Elle actionnait le gode délicatement le long de mes jambes nues, soulevant ma jupe pour s’immiscer en dessous et atteindre ma chatte qui se gonflait toujours plus, revenant le long de mes cuisses, repartant en direction de mon ventre, s’attardant autour de mon nombril sensible, poursuivant sa course sous mon chemisier, glissant entre mes deux seins voluptueux. Je sentais avec précision les moindres variations de mouvements que Coralie, d’une main experte, infligeait à son godemichet qui courait maintenant sur mon corps. Les yeux mi-clos, je matais la bosse que formait l’objet se promenant d’un sein à l’autre, frottant tour à tour mes bouts érigés sous les stimulations. Je dégrafais un à un les boutons de mon chemisier et laissais surgir ma poitrine. Je me débarrassais de ma jupe et de ma petite culotte, puis j’écartais largement les jambes, pour signifier à Coralie que j’étais prête à recevoir le membre en moi. Elle retarda pourtant ce moment en faisant remonter le gode jusqu’à mon visage.
« suce cette queue », me dit-elle d’une voix charnelle.

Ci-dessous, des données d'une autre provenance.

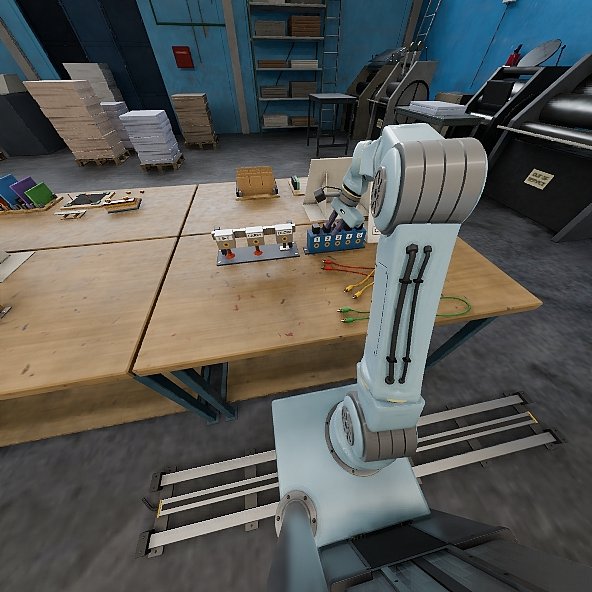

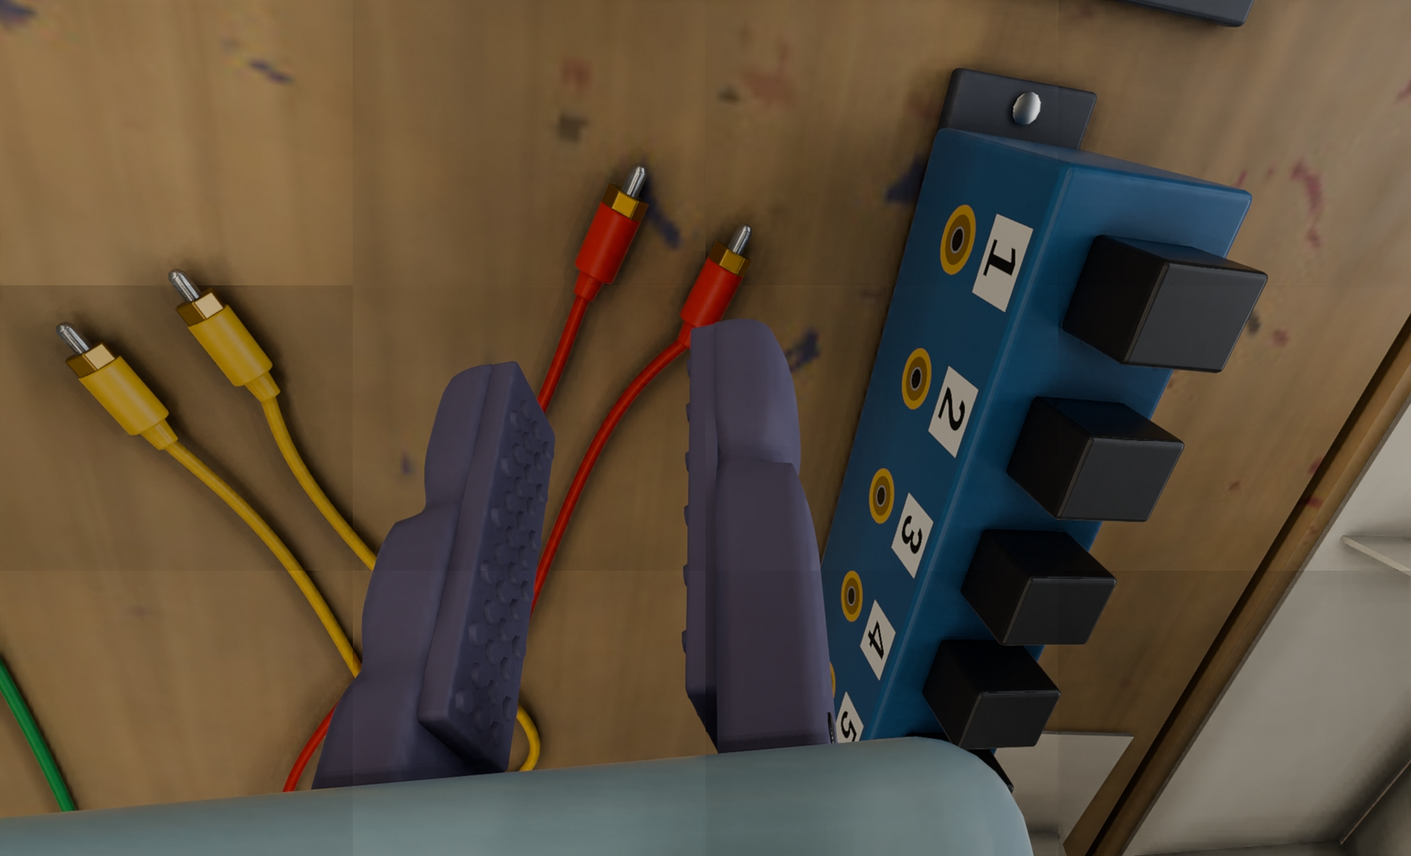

Je m’exécutais et pompais sensuellement ce chibre qui me paraissait de plus en plus réel. Coralie descendit enfin vers ma chatte inondée de plaisir. Elle s’attarda quelques instants sur mon pubis, massant mes grandes lèvres, caressant mes fesses, remontant le long de ma raie après avoir titillé mon petit anus accessible. Je sentis enfin le gode pénétrer dans ma chatte jusqu’à la garde. Je ne pus retenir un immense soupir de jouissance.
« Aaahhh….Oouiii….. »
Coralie accéléra son va et vient, j’étais en extase, je me caressais les seins et cambrais mes reins jusqu’au maximum. Je prenais vraiment mon pied. A mes côtés, Charlotte qui restait silencieuse mais ne perdait pas une miette du spectacle, avait passé une main dans sa petite culotte en dentelle blanche et se masturbait sans gêne, son regard se promenant sur mon corps frémissant. Coralie aussi avait passé une main dans sa culotte et se masturbait tout en poursuivant sa démonstration. Je sentais le plaisir grandir encore, j’en étais à mon troisième orgasme consécutif, j’allais venir une dernière fois en un immense feu d’artifice. J’obligeais Coralie à retirer le gode, je me retournais, à quatre pattes, cambrant mes reins à l’excès, lui présentant ainsi mon cul et ma chatte ouverte.
« vas-y, mets-moi, vas-y, oui comme ça, plus vite, je vais venir… »
Un ouragan de plaisir m’emporta, j’avais rarement joui autant. A cet instant, Charlotte s’écria, comme si elle était entrée en état de transe.